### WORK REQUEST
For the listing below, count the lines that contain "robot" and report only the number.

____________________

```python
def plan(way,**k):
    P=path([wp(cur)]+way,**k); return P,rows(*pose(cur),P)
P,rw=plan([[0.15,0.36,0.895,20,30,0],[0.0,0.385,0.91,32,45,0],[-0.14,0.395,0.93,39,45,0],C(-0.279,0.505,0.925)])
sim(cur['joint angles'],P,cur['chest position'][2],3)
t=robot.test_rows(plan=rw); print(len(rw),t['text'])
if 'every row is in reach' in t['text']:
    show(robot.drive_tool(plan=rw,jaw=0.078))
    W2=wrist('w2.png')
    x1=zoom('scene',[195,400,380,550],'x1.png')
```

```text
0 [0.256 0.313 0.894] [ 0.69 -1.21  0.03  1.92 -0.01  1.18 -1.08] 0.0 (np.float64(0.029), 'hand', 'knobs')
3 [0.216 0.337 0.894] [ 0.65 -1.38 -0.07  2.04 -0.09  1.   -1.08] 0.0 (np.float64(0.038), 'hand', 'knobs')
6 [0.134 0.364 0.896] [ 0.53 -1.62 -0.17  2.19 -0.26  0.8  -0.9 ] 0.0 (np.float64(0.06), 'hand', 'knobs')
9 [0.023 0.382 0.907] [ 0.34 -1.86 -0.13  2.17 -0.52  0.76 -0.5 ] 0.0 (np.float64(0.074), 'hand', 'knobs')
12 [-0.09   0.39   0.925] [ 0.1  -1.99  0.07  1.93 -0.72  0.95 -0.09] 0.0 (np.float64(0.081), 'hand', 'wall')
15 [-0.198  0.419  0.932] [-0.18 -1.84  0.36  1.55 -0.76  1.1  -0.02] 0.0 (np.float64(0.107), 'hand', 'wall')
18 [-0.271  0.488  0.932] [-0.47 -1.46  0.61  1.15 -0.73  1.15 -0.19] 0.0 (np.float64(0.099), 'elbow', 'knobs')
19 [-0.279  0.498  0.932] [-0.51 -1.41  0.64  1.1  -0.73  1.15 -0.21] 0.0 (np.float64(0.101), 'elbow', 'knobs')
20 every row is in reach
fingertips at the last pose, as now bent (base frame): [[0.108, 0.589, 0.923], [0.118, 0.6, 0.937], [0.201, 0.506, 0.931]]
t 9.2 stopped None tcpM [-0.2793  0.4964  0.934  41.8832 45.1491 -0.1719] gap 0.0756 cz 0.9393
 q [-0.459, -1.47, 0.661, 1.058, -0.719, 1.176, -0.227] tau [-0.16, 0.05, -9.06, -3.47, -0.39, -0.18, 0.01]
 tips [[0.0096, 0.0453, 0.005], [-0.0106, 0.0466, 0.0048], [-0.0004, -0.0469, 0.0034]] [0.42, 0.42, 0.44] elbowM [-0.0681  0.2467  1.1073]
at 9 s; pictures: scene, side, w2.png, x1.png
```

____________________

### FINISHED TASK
2